1. Introducción El cribado prenatal en el embarazo tiene como objetivo identificar a las mujeres con un riesgo aumentado de presentar cromosomopatías y defectos del tubo neural abierto en el feto. Se trata de métodos no invasivos, previos a los diagnósticos que se pueden realizar sólo a través de técnicas invasivas con una tasa de morbilidad no despreciable. A lo largo de los últimos años se han desarrollado diferentes estrategias de cribado, incluyendo parámetros bioquímicos y ecográficos de 1er y de 2º trimestre. La estrategia utilizada en nuestro hospital se denomina cribado integrado, consiste en determinar diferentes marcadores: - En el 1er trimestre: ecográficos (translucencia nucal (TN), gemelaridad), bioquímicos en sangre materna (proteína plasmática A asociada al embarazo (PAPP-A)) y epidemiológicos (edad de la madre, antecedentes, etnia). - En el 2º trimestre: bioquímicos (α fetoproteína (AFP) y gonadotropina coriónica humana total (HCG)). En nuestro caso, esta combinación de marcadores permite determinar el riesgo de que el feto tenga una trisomía 21, con una sensibilidad del 90% fijando una tasa de falsos positivos del 5% (1). Su principal desventaja reside en que el resultado no se conoce hasta el 2º trimestre (semana 15) y la elección de interrupción legal del embarazo se retrasa en el tiempo.
2. Exposición del caso 2.1 Anamnesis y exploración física Se presenta el caso de una mujer embarazada de 31 años (antecedentes obstétricos: gestación 2, parto 1) actualmente en tratamiento con yodocefol y sin antecedentes personales de interés.

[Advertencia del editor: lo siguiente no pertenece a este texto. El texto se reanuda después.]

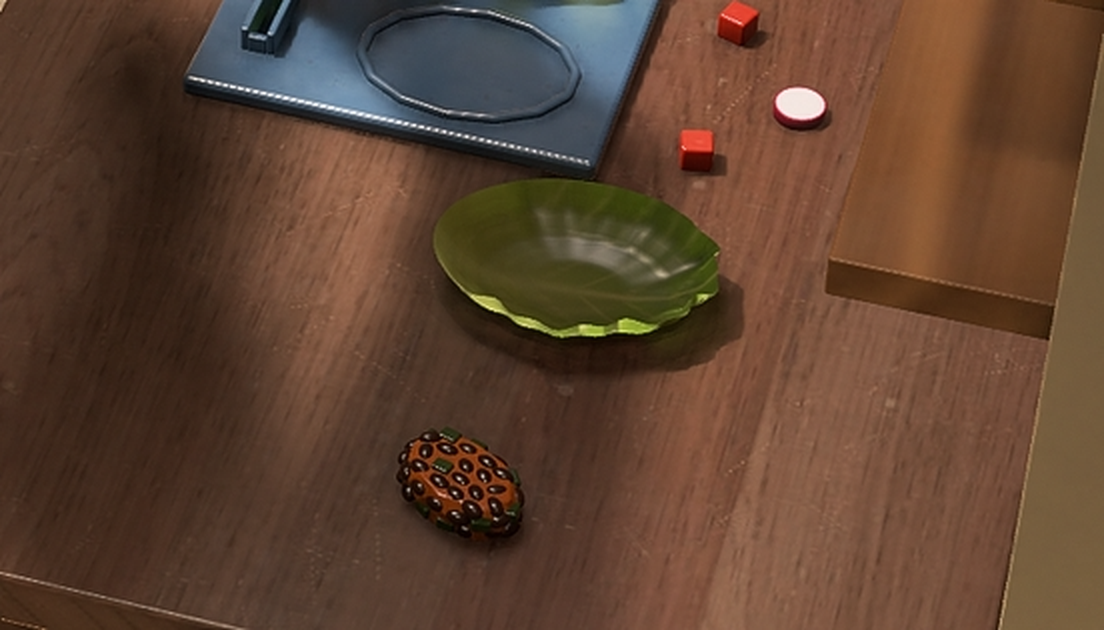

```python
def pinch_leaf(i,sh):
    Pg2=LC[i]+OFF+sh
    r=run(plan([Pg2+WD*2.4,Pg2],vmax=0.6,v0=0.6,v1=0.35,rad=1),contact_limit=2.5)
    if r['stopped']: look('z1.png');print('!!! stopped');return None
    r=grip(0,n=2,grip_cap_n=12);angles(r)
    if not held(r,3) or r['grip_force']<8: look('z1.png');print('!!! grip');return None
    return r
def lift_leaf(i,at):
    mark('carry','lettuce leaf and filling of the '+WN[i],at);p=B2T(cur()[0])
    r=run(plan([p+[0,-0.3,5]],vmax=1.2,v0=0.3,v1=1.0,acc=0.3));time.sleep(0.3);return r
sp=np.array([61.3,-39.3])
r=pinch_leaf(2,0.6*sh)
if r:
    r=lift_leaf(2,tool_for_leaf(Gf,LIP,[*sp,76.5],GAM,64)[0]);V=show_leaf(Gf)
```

La paciente fue derivada al laboratorio desde la consulta externa de Obstetricia para realización del screening prenatal. El cribado prenatal reveló unos valores de PAPP-A de 0,51 U/l (Múltiplo de la mediana (MoM) = 1.23), TN de 0,8 mm, AFP de 160,5 ng/ml (MoM = 5,05) y HCG de 1.248.398 mUI/ml (MoM = 32,3). El cálculo del riesgo fue normal: riesgo de trisomía 18 = 1/10000 y riesgo de trisomía 21 = 1/10000 (valor de referencia <1/270). Los mismos resultados se confirmaron en otra analítica posterior. La ecografía exploratoria objetivó un feto único vivo, quistes tecaluteínicos bilaterales, hidramnios moderados y ningún signo de degeneración molar.
290
Laboratorio y enfermedad. CASOS CLÍNICOS
2.2 A la vista de la historia clínica, ¿Qué diagnóstico diferencial plantearía? Niveles anormales de HCG durante el embarazo deben hacer sospechar y orientar el diagnóstico diferencial hacia: - Amenaza de aborto - Embarazo ectópico - Enfermedad trofoblástica gestacional Altos niveles de HCG en sangre materna descartan tanto una amenaza de aborto como un embarazo ectópico. Éste último queda excluido, además, por la observación ecográfica de un embarazo intrauterino. La detección de niveles extraordinariamente altos de HCG deben hacer sospechar de una enfermedad trofoblástica gestacional. Para evaluar correctamente el nivel de HCG, éste debe referirse a los valores de normalidad propios de la edad gestacional, determinada mediante los datos biométricos fetales obtenidos por ecografía. En el momento de la cuantificación de HCG la ecografía determinó una edad gestacional de 15 semanas + 3 días, cuyos valores de referencia correspondientes son 12.000-71.000 mUI/ml (2). Por lo tanto, la paciente presentó niveles claramente elevados: el múltiplo de la mediana fue de 32,3.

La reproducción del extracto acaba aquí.